Matola, 24 Ago (AIM) - O Ministro moçambicano da Indústria e Comércio, António Fernando, considera que a campanha “Orgulho Moçambicano – Made in Mozambique”, lançada com o objectivo de promover o consumo de produtos fabricados no país, é um dos contributos para o sucesso do desafio da integração regional.

“Se consumirmos mais o que produzimos estaremos a criar empregos, a contribuir para termos mais hospitais e mais escolas, e para desenvolver Moçambique. Por esta via, Moçambique será mais relevante no contexto regional e internacional”, disse o Ministro, falando durante o acto da entrega do certificado do uso da marca “Orgulho Moçambicano- Made In Mozambique” a Companhia Industrial da Matola (CIM), uma fábrica de processamento de produtos alimentares, localizada na cidade industrial da Matola, arredores da capital do país, Maputo.

Segundo António Fernando, são empresas como a CIM que constituem o factor de sucesso desta campanha,  dado que, em termos práticos, são elas que estão na frente da batalha económica. Para tal, indicou o Ministro, as empresas “terão de ser audazes. Terão de ser destimidas”.

O Ministro recordou que em 2008, a Comunidade de Desenvolvimento da Africa Austral (SADC) viverá um momento especial em termos de integração económica.

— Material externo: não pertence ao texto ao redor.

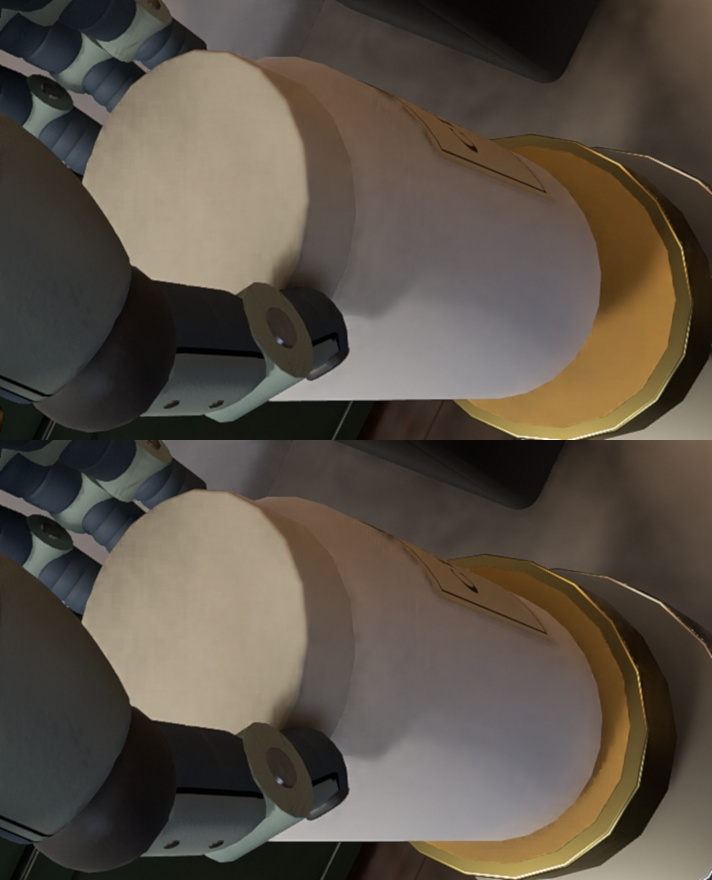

Ele referia-se a criação da Zona de Comércio Livre, a partir da qual os produtos de origem regional circularão livremente, para dois anos depois, em 2010, a mesma região avançar para a União Aduaneira, na qual as tarifas aduaneiras inter-Estados serão de “custo zero” e as receitas do comércio externo regional serão distribuídas aos membros da SADC, através de uma fórmula a acordar.

Para Fernando, “se invistirmos mais na qualidade dos nossos produtos, no capital humano, na inovação e nos sistemas tecnológicos e, em suma, na competitividade, este desafio será vencido”.

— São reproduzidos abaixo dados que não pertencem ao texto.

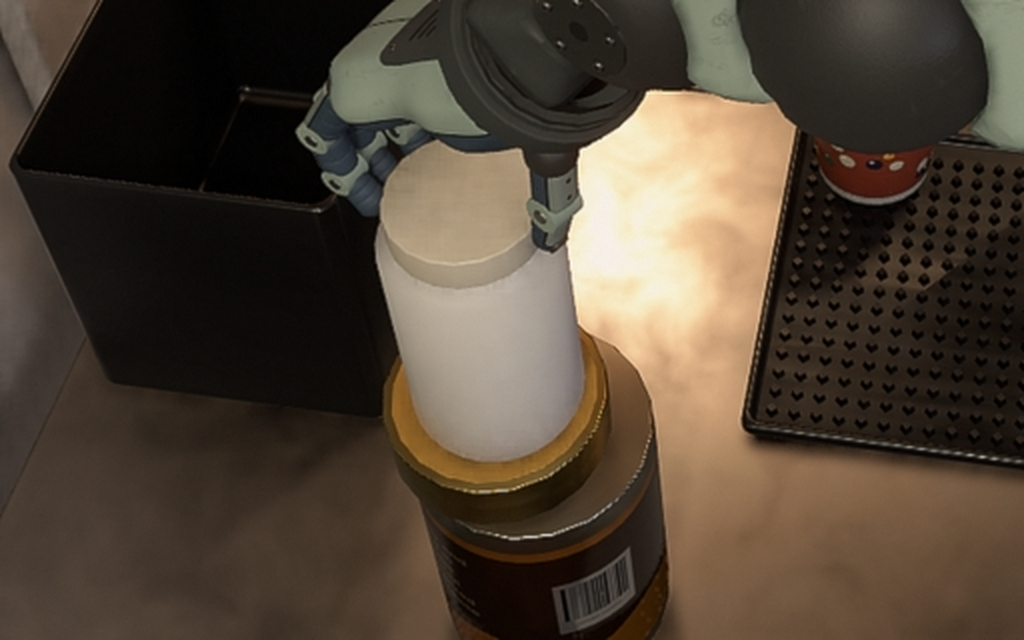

Ao aceitar este desafio, a Companhia Industrial da Matola juntou-se assim as Linhas Aéreas de Moçambique (LAM), a Companhia Nacional de Canto e Dança e ao Programa “Ver Moçambique”, da Televisão pública nacional, TVM, que também já foram autorizados a usar o selo de qualidade “Made In Mozambique”.

A AIM apurou, a margem da cerimónia oficial da autorga do certificado, do Director Financeiro da Companhia Industrial da Matola, Alfredo Lopes, que aquela empresa vai gastar, numa primeira fase, cerca de 3.000.000,00 Mtn (o dólar norte-americano equivale a cerca de 25 Mtn) em diferentes tipos de publicidade da campanha “Made In Mozambique”, no que diz respeito aos produtos da CIM.

Sobre a aderência da CIM a esta campanha, Lopes disse que o mesmo vem alargar as responsabilidades produtivas da empresa.